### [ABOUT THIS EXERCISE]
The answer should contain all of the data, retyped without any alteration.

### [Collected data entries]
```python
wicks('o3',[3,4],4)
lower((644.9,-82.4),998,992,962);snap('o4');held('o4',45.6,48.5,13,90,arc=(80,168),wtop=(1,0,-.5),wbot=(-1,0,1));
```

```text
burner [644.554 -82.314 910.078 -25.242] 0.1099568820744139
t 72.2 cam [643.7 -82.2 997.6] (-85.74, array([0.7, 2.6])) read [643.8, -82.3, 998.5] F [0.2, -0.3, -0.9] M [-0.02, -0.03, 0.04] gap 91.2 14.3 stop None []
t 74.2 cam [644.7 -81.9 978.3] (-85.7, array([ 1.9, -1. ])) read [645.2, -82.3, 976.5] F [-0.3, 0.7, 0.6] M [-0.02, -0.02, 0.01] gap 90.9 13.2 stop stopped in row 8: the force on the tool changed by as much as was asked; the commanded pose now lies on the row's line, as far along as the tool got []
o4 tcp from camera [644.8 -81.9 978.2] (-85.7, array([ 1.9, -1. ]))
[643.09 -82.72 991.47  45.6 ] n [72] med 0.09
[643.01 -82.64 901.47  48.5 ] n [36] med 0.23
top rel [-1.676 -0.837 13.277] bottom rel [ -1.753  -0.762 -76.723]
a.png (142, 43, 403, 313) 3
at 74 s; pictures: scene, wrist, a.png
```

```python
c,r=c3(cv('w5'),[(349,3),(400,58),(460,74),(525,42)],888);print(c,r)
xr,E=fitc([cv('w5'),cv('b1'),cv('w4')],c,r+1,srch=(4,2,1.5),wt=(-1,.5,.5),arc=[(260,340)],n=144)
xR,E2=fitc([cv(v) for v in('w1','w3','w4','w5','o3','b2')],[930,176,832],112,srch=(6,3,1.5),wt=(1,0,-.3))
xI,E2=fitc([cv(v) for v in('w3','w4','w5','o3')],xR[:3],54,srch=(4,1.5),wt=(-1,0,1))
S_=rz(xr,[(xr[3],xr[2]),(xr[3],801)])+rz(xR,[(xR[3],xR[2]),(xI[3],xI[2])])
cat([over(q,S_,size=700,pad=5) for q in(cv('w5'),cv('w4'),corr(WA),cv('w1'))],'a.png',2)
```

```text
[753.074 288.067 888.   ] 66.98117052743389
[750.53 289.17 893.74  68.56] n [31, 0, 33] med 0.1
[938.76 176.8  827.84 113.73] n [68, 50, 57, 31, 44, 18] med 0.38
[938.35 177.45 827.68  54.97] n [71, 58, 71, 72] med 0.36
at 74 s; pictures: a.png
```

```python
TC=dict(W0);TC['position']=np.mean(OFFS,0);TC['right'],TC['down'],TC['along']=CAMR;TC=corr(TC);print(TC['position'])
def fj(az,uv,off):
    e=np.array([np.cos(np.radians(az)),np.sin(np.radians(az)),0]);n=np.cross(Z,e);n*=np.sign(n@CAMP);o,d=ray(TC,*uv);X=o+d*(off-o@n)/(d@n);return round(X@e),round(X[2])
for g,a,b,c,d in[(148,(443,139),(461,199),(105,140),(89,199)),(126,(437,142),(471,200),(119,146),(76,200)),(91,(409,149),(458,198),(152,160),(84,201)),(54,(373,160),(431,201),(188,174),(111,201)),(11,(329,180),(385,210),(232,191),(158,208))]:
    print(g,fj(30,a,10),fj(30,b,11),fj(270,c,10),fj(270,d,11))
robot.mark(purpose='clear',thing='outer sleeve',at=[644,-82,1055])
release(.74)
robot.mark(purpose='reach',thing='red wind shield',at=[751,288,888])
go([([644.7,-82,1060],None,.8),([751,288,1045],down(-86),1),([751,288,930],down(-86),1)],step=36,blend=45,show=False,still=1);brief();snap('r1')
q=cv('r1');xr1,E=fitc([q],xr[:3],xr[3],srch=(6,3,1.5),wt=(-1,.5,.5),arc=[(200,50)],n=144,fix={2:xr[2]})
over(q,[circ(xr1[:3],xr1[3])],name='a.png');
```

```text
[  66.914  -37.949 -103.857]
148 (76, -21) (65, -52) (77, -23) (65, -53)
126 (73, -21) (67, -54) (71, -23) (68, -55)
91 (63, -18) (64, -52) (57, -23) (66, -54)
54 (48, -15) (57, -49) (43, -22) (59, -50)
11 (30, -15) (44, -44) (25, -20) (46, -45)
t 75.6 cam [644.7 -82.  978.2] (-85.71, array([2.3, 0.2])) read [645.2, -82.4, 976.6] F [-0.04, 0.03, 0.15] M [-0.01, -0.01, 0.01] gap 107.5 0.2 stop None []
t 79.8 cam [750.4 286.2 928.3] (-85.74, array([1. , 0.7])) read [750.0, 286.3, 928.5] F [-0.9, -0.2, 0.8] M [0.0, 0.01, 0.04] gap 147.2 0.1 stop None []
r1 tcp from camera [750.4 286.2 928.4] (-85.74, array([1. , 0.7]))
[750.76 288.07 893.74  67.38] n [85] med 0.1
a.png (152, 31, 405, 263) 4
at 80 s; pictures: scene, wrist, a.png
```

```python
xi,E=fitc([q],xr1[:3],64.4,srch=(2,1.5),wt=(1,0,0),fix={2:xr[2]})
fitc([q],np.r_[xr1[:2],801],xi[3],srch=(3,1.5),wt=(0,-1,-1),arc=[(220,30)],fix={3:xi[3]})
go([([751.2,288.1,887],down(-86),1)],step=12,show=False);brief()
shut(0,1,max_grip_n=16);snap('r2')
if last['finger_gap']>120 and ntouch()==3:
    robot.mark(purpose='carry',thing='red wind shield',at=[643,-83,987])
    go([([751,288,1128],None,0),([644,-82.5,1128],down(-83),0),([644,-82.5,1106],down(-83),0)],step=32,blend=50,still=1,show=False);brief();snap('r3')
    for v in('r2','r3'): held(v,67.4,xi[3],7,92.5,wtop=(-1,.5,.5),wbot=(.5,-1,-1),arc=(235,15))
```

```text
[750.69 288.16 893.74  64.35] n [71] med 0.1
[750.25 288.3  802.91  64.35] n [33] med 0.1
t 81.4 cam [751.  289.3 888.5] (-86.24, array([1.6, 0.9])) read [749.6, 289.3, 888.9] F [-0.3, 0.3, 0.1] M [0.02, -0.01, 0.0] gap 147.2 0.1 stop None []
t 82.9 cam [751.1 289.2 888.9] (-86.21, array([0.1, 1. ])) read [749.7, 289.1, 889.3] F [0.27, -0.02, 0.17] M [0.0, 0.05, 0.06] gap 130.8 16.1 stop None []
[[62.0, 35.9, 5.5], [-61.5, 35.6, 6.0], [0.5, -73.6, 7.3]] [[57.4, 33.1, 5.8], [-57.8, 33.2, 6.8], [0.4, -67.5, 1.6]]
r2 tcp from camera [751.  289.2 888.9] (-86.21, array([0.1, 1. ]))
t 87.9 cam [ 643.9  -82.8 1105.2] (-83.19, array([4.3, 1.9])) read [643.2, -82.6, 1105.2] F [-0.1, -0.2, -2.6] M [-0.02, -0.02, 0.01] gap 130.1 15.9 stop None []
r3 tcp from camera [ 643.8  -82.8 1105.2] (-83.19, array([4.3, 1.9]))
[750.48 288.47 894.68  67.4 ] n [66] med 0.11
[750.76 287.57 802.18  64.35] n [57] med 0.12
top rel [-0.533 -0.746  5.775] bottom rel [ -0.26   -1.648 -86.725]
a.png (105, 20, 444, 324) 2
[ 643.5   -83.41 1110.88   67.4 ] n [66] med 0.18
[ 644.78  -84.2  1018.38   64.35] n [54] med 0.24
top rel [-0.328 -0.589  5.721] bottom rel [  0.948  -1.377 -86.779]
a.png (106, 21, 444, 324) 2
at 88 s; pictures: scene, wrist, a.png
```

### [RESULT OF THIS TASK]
```python
wicks('o3',[3,4],4)
lower((644.9,-82.4),998,992,962);snap('o4');held('o4',45.6,48.5,13,90,arc=(80,168),wtop=(1,0,-.5),wbot=(-1,0,1));
```

```text
burner [644.554 -82.314 910.078 -25.242] 0.1099568820744139
t 72.2 cam [643.7 -82.2 997.6] (-85.74, array([0.7, 2.6])) read [643.8, -82.3, 998.5] F [0.2, -0.3, -0.9] M [-0.02, -0.03, 0.04] gap 91.2 14.3 stop None []
t 74.2 cam [644.7 -81.9 978.3] (-85.7, array([ 1.9, -1. ])) read [645.2, -82.3, 976.5] F [-0.3, 0.7, 0.6] M [-0.02, -0.02, 0.01] gap 90.9 13.2 stop stopped in row 8: the force on the tool changed by as much as was asked; the commanded pose now lies on the row's line, as far along as the tool got []
o4 tcp from camera [644.8 -81.9 978.2] (-85.7, array([ 1.9, -1. ]))
[643.09 -82.72 991.47  45.6 ] n [72] med 0.09
[643.01 -82.64 901.47  48.5 ] n [36] med 0.23
top rel [-1.676 -0.837 13.277] bottom rel [ -1.753  -0.762 -76.723]
a.png (142, 43, 403, 313) 3
at 74 s; pictures: scene, wrist, a.png
```

```python
c,r=c3(cv('w5'),[(349,3),(400,58),(460,74),(525,42)],888);print(c,r)
xr,E=fitc([cv('w5'),cv('b1'),cv('w4')],c,r+1,srch=(4,2,1.5),wt=(-1,.5,.5),arc=[(260,340)],n=144)
xR,E2=fitc([cv(v) for v in('w1','w3','w4','w5','o3','b2')],[930,176,832],112,srch=(6,3,1.5),wt=(1,0,-.3))
xI,E2=fitc([cv(v) for v in('w3','w4','w5','o3')],xR[:3],54,srch=(4,1.5),wt=(-1,0,1))
S_=rz(xr,[(xr[3],xr[2]),(xr[3],801)])+rz(xR,[(xR[3],xR[2]),(xI[3],xI[2])])
cat([over(q,S_,size=700,pad=5) for q in(cv('w5'),cv('w4'),corr(WA),cv('w1'))],'a.png',2)
```

```text
[753.074 288.067 888.   ] 66.98117052743389
[750.53 289.17 893.74  68.56] n [31, 0, 33] med 0.1
[938.76 176.8  827.84 113.73] n [68, 50, 57, 31, 44, 18] med 0.38
[938.35 177.45 827.68  54.97] n [71, 58, 71, 72] med 0.36
at 74 s; pictures: a.png
```

```python
TC=dict(W0);TC['position']=np.mean(OFFS,0);TC['right'],TC['down'],TC['along']=CAMR;TC=corr(TC);print(TC['position'])
def fj(az,uv,off):
    e=np.array([np.cos(np.radians(az)),np.sin(np.radians(az)),0]);n=np.cross(Z,e);n*=np.sign(n@CAMP);o,d=ray(TC,*uv);X=o+d*(off-o@n)/(d@n);return round(X@e),round(X[2])
for g,a,b,c,d in[(148,(443,139),(461,199),(105,140),(89,199)),(126,(437,142),(471,200),(119,146),(76,200)),(91,(409,149),(458,198),(152,160),(84,201)),(54,(373,160),(431,201),(188,174),(111,201)),(11,(329,180),(385,210),(232,191),(158,208))]:
    print(g,fj(30,a,10),fj(30,b,11),fj(270,c,10),fj(270,d,11))
robot.mark(purpose='clear',thing='outer sleeve',at=[644,-82,1055])
release(.74)
robot.mark(purpose='reach',thing='red wind shield',at=[751,288,888])
go([([644.7,-82,1060],None,.8),([751,288,1045],down(-86),1),([751,288,930],down(-86),1)],step=36,blend=45,show=False,still=1);brief();snap('r1')
q=cv('r1');xr1,E=fitc([q],xr[:3],xr[3],srch=(6,3,1.5),wt=(-1,.5,.5),arc=[(200,50)],n=144,fix={2:xr[2]})
over(q,[circ(xr1[:3],xr1[3])],name='a.png');
```

```text
[  66.914  -37.949 -103.857]
148 (76, -21) (65, -52) (77, -23) (65, -53)
126 (73, -21) (67, -54) (71, -23) (68, -55)
91 (63, -18) (64, -52) (57, -23) (66, -54)
54 (48, -15) (57, -49) (43, -22) (59, -50)
11 (30, -15) (44, -44) (25, -20) (46, -45)
t 75.6 cam [644.7 -82.  978.2] (-85.71, array([2.3, 0.2])) read [645.2, -82.4, 976.6] F [-0.04, 0.03, 0.15] M [-0.01, -0.01, 0.01] gap 107.5 0.2 stop None []
t 79.8 cam [750.4 286.2 928.3] (-85.74, array([1. , 0.7])) read [750.0, 286.3, 928.5] F [-0.9, -0.2, 0.8] M [0.0, 0.01, 0.04] gap 147.2 0.1 stop None []
r1 tcp from camera [750.4 286.2 928.4] (-85.74, array([1. , 0.7]))
[750.76 288.07 893.74  67.38] n [85] med 0.1
a.png (152, 31, 405, 263) 4
at 80 s; pictures: scene, wrist, a.png
```

```python
xi,E=fitc([q],xr1[:3],64.4,srch=(2,1.5),wt=(1,0,0),fix={2:xr[2]})
fitc([q],np.r_[xr1[:2],801],xi[3],srch=(3,1.5),wt=(0,-1,-1),arc=[(220,30)],fix={3:xi[3]})
go([([751.2,288.1,887],down(-86),1)],step=12,show=False);brief()
shut(0,1,max_grip_n=16);snap('r2')
if last['finger_gap']>120 and ntouch()==3:
    robot.mark(purpose='carry',thing='red wind shield',at=[643,-83,987])
    go([([751,288,1128],None,0),([644,-82.5,1128],down(-83),0),([644,-82.5,1106],down(-83),0)],step=32,blend=50,still=1,show=False);brief();snap('r3')
    for v in('r2','r3'): held(v,67.4,xi[3],7,92.5,wtop=(-1,.5,.5),wbot=(.5,-1,-1),arc=(235,15))
```

```text
[750.69 288.16 893.74  64.35] n [71] med 0.1
[750.25 288.3  802.91  64.35] n [33] med 0.1
t 81.4 cam [751.  289.3 888.5] (-86.24, array([1.6, 0.9])) read [749.6, 289.3, 888.9] F [-0.3, 0.3, 0.1] M [0.02, -0.01, 0.0] gap 147.2 0.1 stop None []
t 82.9 cam [751.1 289.2 888.9] (-86.21, array([0.1, 1. ])) read [749.7, 289.1, 889.3] F [0.27, -0.02, 0.17] M [0.0, 0.05, 0.06] gap 130.8 16.1 stop None []
[[62.0, 35.9, 5.5], [-61.5, 35.6, 6.0], [0.5, -73.6, 7.3]] [[57.4, 33.1, 5.8], [-57.8, 33.2, 6.8], [0.4, -67.5, 1.6]]
r2 tcp from camera [751.  289.2 888.9] (-86.21, array([0.1, 1. ]))
t 87.9 cam [ 643.9  -82.8 1105.2] (-83.19, array([4.3, 1.9])) read [643.2, -82.6, 1105.2] F [-0.1, -0.2, -2.6] M [-0.02, -0.02, 0.01] gap 130.1 15.9 stop None []
r3 tcp from camera [ 643.8  -82.8 1105.2] (-83.19, array([4.3, 1.9]))
[750.48 288.47 894.68  67.4 ] n [66] med 0.11
[750.76 287.57 802.18  64.35] n [57] med 0.12
top rel [-0.533 -0.746  5.775] bottom rel [ -0.26   -1.648 -86.725]
a.png (105, 20, 444, 324) 2
[ 643.5   -83.41 1110.88   67.4 ] n [66] med 0.18
[ 644.78  -84.2  1018.38   64.35] n [54] med 0.24
top rel [-0.328 -0.589  5.721] bottom rel [  0.948  -1.377 -86.779]
a.png (106, 21, 444, 324) 2
at 88 s; pictures: scene, wrist, a.png
```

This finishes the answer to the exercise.